The Leadership Edge: Why Continuous Learning Separates Good Leaders from Great Ones

The Leadership Edge: Why Continuous Learning Separates Good Leaders from Great Ones

I recently joined a country band. A talented pedal steel guitar player wanted to move from a solo act to a band and was looking for musicians. I’m a drummer in a rock band and was looking to add a country band, so we paired up. As we were playing a bit and getting to know each other, he mentioned he was interested in adding some rock to the setlist. As I was trying to figure out what he might be interested in, he made this statement:

“I don’t listen to any music.”

Mind blowing.?

He is a musician who let the music world pass him by. His music knowledge doesn’t extend beyond 1979. He is a really talented pedal steel player, who can sing, play drums, bass and electric guitar. He can play anything from George Strait, Jimmy Buffett, Led Zeppelin and Jimi Hendrix…but ask him about REM, the Foo Fighters, or Blake Shelton and he’ll have no idea what you’re talking about. Point him to a Spotify playlist and he won’t know how to start. He has no idea what Spotify is.?

He has endless talent but limited knowledge because he stopped learning. He failed to stay in a cycle of continuous learning.?

Exercising Learning Muscles

If you stop intentional learning, you will start to atrophy those learning muscles. Your sense of curiosity will stagnate, your knowledge will be limited, and worse, your mind will not be toned and ready for the next big lift.?

I’m in the technology world.

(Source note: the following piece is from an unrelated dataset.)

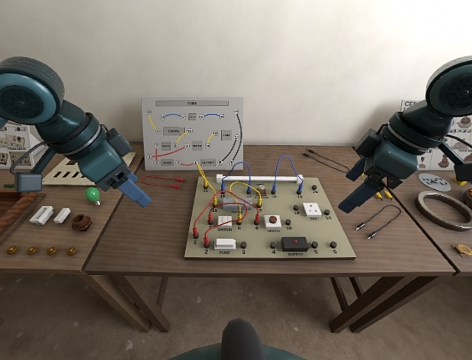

In any stage of a technology career it is very easy to sit back and think “this is my job and all I need to know.” Let’s say you’re a software engineer using Node.js and React. That’s your world and you’re great at it….but if you stopped exploring the tech world around you, failure and struggle will be in your future.?

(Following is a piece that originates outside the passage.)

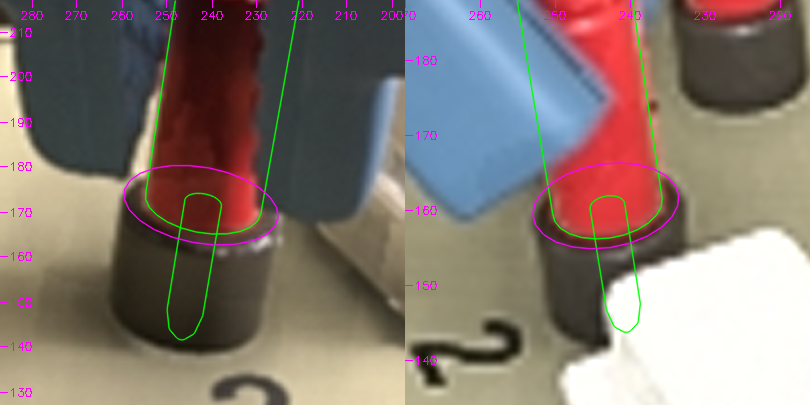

Let’s take an extreme example. In the 70s and 80s, COBOL was the hot skillset. COBOL on mainframes ran the world. Hundreds of thousands of jobs available, at a time when the engineering pool could also be measured in the hundreds of thousands.. It would be very easy for a COBOL engineer to sit back and think “this is my job and all I need to know.”?

COBOL still exists today with an estimated 20,000 jobs worldwide available. Can you imagine being a top tier mainframe engineer with decades of experience, who never looked beyond the needs of the current job, who now needs to pivot for the first time to a serverless system driven by AI??

Stay curious. Stay engaged with the world around you. Stay in that continuous learning cycle. When big shifts happen in your industry, you want to be mentally toned and ready to shift with them. Don’t let the world pass you by because you find it too hard to dive in and learn something new.

It Isn’t Strength Training

When I say continuous learning, I’m not talking about getting your Masters and a PhD. It could mean that, but that’s heavy lifting - you can’t work full time and do this kind of learning on a regular cadence. You’ll burn out. I’m talking about the steady state of leaning into the world around you. It doesn’t even need to be work-related. Just learn something. Exercise those muscles!

Look - you could run on a treadmill, play pickleball, or snowshoe - and it’s all a cardio workout. The same rules apply for continuous learning. The act is almost more important than the content. Want to learn how to maintain your motorcycle yourself? Great. Want to learn how to write both a proper limerick and haiku? Fantastic. Want to learn about the wave-particle duality of quantum physics? Perfect.?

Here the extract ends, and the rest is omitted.